La mort juridique et judiciaire du « Dossier de la décennie »

Maître Mohameden ould Icheddou – On peut affirmer à l’opinion publique nationale et internationale qu’il y a du nouveau dans le dossier dit « dossier de la décennie », aussi bien sur le plan de la forme que sur le plan du fond.

-Sur le la forme.

On oublie que le dossier impliquant l’ancien président de la république était au début connu sous l’appellation « gabegie décennale », puis on est passé à l’appellation suivante « dossier du président Mohamed ould Abdel Aziz », celui-ci étant devenue au fil de la procédure la seule cible, puis cette appellation est devenue « dossier de la décennie » tout court ; les médias qui ont glosé sur la dernière saisine par la Cour suprême de la décision de renvoi , l’ont présenté comme étant le « dossier de la décennie », sans plus.

Toutes ces fluctuations sémantiques sont révélatrices d’un profond malaise, chez ceux-là mêmes qui s’exercent à cerner un dossier qu’ils savent construit de toutes pièces, mais ne veulent se résigner à accepter cette vérité amère.

L’appellation, la seule qui vaille est bien celle de « dossier des accusations mensongères contre la décennie » , du fait de l’absence de toute preuve à charge . N’est-il pas dans l’intérêt de tous qu’il en soit ainsi, du fait même que la décennie concerne tout le monde, aussi bien les accusés que les accusateurs.

-Sur le fond.

Aujourd’hui, Il nous est désormais possible de proclamer haut été fort, devant l’opinion nationale et internationale, la mort clinique de ce dossier sur le plan juridique et judiciaire, et ce pour les raisons suivantes :

1) Ce dossier est un tissu de contre-vérités qui ne sauraient servir de fondement à une cause juste.

En effet, les instigateurs de cette procédure malsaine prétendent qu’elle est fondée sur le rapport de la « commission parlementaire » , or ce rapport est nulle de nullité absolue par la force de la constitution en ses articles 45 à 77, qu’il est également fondé sur la saisine de ce rapport par le gouvernement suite à sa transmission du parlement, que de surcroît le parquet a fait de ce rapport la matière de ses poursuites contre l’ancien président de la république.

Aujourd’hui le caractère mensonger et illégal des poursuites déclenchées par le parquet apparaît au grand jour, du fait même que la commission d’enquête n’évoque nulle part, en quelque endroit de son rapport volumineux de 364 pages , le nom de l’ancien président.
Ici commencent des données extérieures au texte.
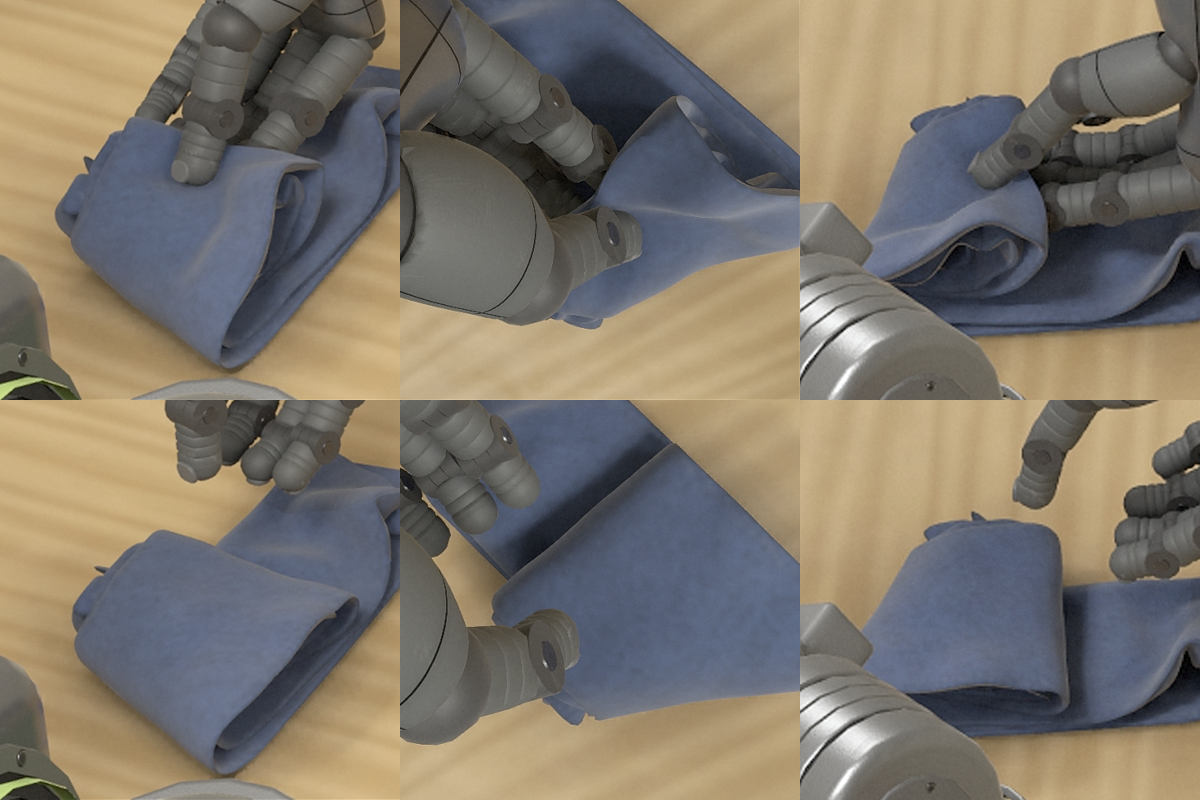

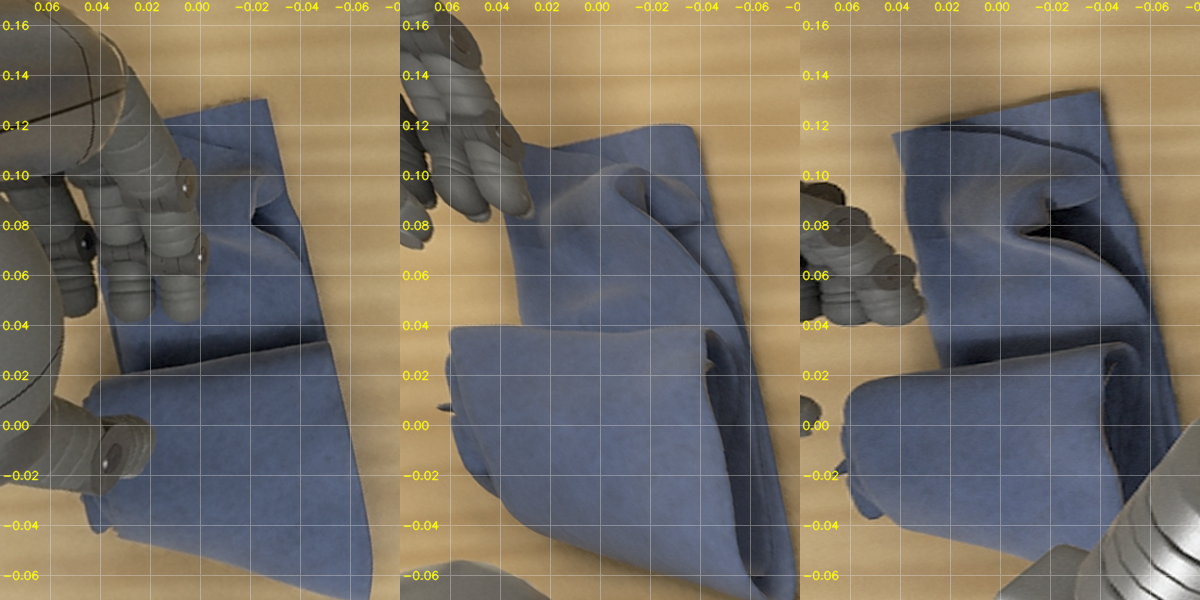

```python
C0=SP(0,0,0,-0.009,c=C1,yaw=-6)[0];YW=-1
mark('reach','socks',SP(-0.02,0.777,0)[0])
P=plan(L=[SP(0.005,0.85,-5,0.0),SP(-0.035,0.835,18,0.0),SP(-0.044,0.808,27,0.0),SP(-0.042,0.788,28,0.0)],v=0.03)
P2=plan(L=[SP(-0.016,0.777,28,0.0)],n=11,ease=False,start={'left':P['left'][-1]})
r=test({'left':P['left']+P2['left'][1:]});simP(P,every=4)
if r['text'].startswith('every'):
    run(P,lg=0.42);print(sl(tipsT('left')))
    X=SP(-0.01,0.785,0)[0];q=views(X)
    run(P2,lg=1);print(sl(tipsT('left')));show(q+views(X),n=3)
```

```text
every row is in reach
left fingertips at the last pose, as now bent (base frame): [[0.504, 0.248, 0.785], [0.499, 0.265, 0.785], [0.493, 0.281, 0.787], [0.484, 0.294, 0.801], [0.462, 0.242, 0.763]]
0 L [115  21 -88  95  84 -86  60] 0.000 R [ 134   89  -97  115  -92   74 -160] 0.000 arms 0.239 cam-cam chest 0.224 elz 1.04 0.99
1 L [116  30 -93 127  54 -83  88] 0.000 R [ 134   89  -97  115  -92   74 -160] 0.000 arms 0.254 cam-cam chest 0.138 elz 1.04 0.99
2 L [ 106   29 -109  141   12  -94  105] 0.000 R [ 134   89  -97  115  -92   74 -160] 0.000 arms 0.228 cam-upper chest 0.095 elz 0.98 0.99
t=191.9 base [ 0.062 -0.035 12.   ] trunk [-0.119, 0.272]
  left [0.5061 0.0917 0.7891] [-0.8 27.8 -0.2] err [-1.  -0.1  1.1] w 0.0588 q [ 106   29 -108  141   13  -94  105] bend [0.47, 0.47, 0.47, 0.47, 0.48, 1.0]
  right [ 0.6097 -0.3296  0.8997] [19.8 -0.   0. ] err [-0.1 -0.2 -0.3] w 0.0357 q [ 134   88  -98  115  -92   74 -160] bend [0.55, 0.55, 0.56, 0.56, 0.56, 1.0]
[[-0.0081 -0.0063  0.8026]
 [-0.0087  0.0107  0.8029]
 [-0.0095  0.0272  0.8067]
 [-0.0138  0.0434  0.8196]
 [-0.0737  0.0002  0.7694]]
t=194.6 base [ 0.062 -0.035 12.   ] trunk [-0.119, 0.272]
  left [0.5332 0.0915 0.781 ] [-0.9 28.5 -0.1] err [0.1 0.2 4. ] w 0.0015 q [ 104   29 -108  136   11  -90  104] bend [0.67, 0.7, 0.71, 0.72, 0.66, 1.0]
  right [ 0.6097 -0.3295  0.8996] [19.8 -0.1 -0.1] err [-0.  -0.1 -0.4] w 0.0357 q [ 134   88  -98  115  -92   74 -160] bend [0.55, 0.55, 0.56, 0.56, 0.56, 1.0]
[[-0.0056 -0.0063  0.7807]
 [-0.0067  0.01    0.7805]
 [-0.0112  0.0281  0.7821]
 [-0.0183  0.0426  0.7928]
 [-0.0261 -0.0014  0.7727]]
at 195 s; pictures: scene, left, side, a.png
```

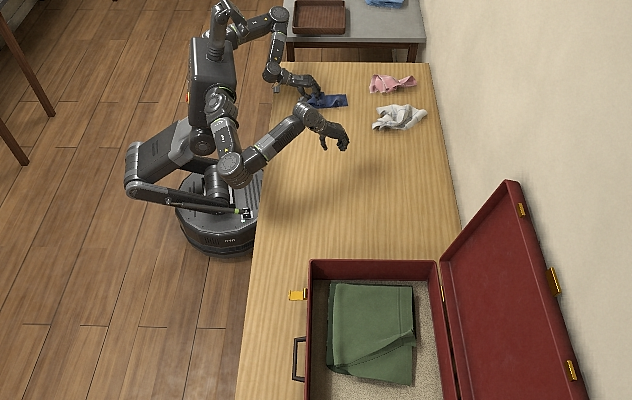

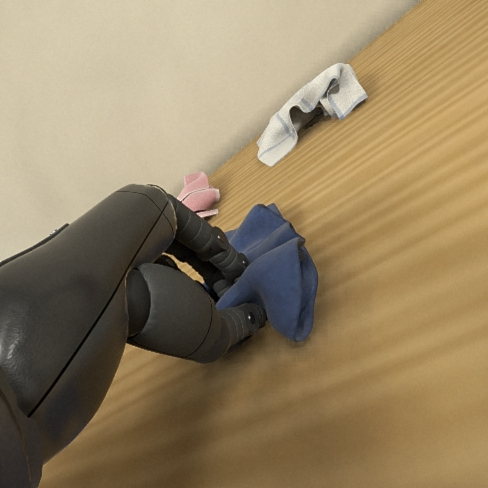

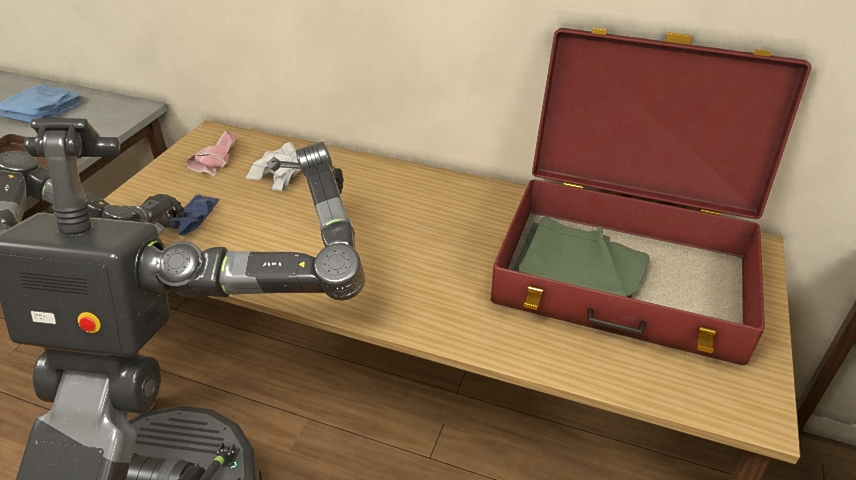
A cet égard, la déclaration du vice-président de la commission d’enquête parlementaire, est édifiante ; il y est dit expressément ceci : « Si la presse s’avisait de prendre connaissance de la manière dont les députés ont présenté leur travail, elle s’apercevrait qu’en aucun moment ils n’ont évoqué , ni décennie, ni régime, ni président. Les députés ont parlé de certains secteurs qu’ils s’apprêtent à investiguer ; en outre le président de la république n’est pas responsable de la gestion ; aux termes de la constitution, il ne peut être poursuivi à propos d’un quelconque dysfonctionnement du service public, et toujours aux termes de la constitution, il ne peut être accusé que de haute trahison. Or la presse s’est appesantie sur la décennie et le régime, alors que ce que recherchent les députés, c’est que le parlement remplisse sa mission en ce qui concerne le contrôle de l’action du gouvernement, qu’il s’agisse du gouvernement actuel ou ceux qui l’ont précédé. Aussi, il m’apparaît que la presse a fait dire à la commission d’enquête parlementaire ce qu’elle n’a pas dit » Fin de citation.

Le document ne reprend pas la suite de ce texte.